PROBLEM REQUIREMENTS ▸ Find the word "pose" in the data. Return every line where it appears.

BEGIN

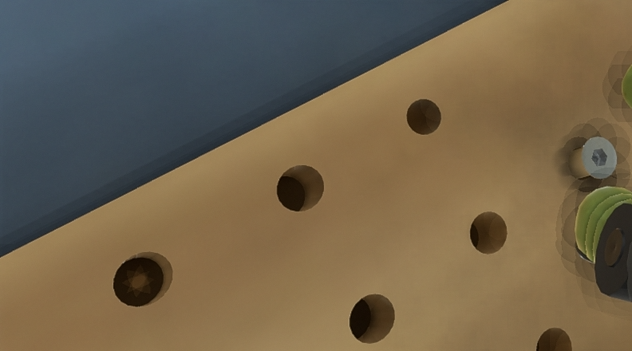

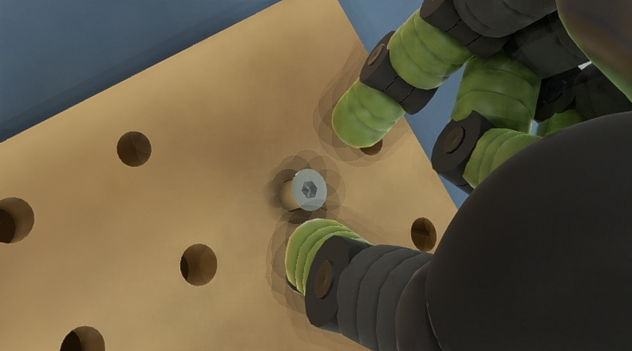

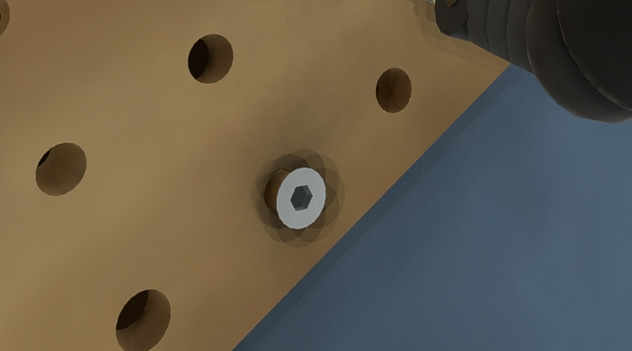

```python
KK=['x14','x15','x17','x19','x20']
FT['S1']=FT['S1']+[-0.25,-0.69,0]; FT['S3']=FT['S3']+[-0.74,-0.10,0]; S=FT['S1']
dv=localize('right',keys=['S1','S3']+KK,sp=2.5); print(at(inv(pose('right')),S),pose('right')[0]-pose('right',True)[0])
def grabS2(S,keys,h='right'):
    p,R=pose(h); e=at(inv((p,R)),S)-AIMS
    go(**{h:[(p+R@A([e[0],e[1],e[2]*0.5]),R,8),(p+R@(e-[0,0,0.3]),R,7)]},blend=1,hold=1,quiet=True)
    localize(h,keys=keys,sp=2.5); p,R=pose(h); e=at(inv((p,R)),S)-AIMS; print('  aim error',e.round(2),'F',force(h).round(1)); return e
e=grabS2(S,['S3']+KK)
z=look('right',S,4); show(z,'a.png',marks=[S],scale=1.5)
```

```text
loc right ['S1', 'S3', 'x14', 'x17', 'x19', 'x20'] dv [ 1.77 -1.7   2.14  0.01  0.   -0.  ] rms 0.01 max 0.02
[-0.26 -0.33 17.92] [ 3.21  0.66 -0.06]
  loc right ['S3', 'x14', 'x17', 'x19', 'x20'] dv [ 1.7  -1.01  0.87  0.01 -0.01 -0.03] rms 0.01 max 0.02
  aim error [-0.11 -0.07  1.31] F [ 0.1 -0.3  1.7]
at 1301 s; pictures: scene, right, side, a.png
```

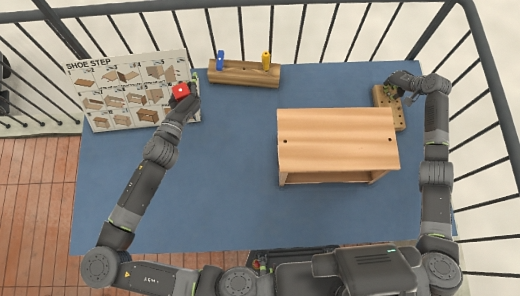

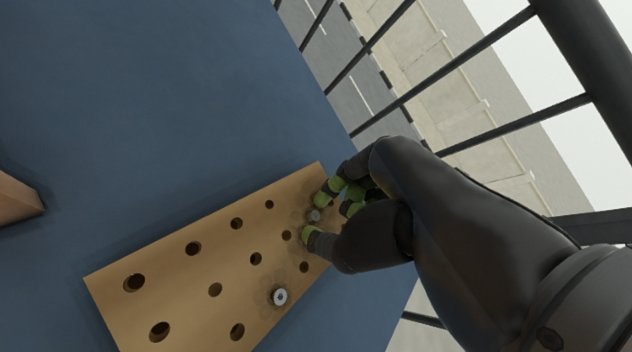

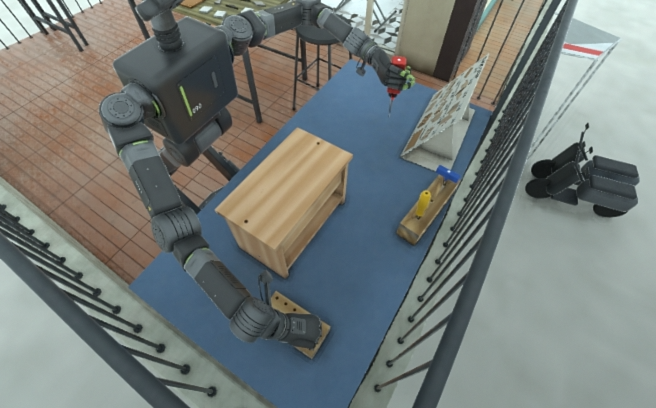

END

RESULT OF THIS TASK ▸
dv=localize('right',keys=['S1','S3']+KK,sp=2.5); print(at(inv(pose('right')),S),pose('right')[0]-pose('right',True)[0])
    p,R=pose(h); e=at(inv((p,R)),S)-AIMS
    localize(h,keys=keys,sp=2.5); p,R=pose(h); e=at(inv((p,R)),S)-AIMS; print('  aim error',e.round(2),'F',force(h).round(1)); return e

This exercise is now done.